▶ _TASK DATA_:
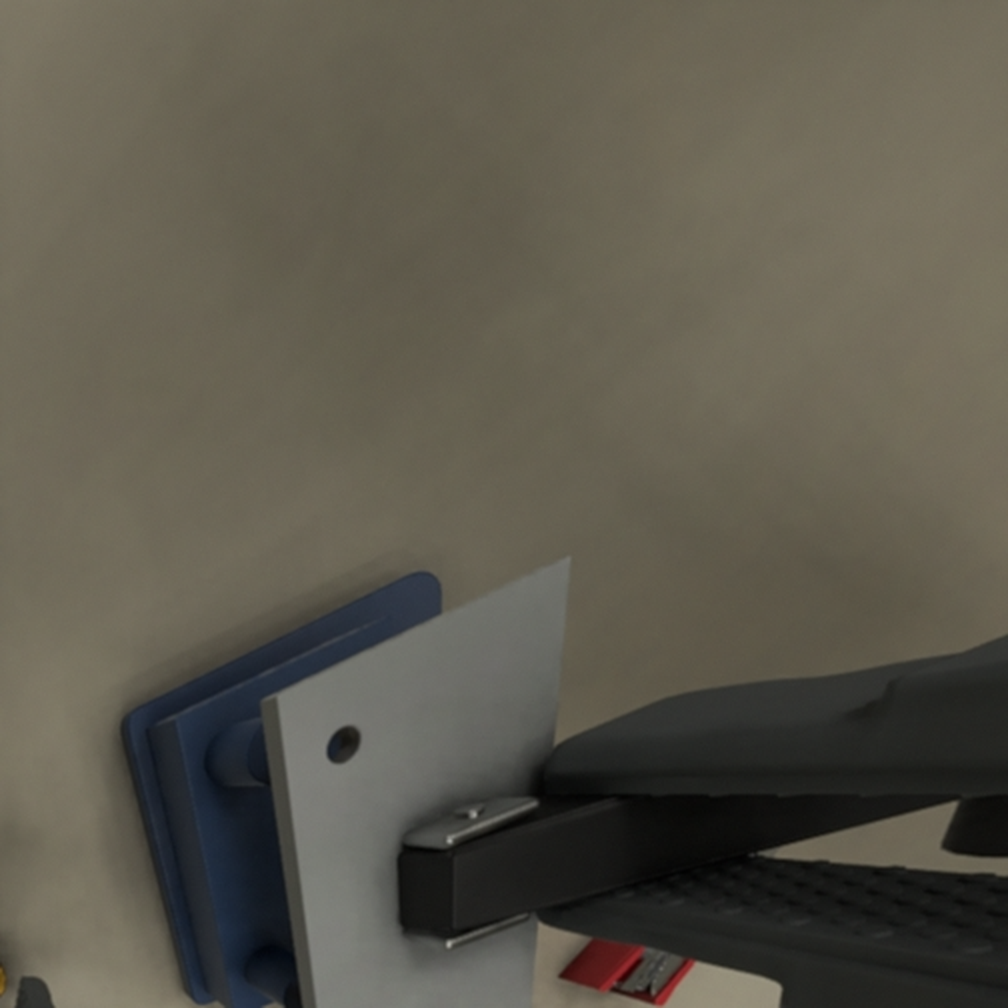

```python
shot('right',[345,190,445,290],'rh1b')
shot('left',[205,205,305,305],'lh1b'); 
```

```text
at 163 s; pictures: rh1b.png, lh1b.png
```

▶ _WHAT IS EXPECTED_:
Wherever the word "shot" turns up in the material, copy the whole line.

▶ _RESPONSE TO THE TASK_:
shot('right',[345,190,445,290],'rh1b')
shot('left',[205,205,305,305],'lh1b'); 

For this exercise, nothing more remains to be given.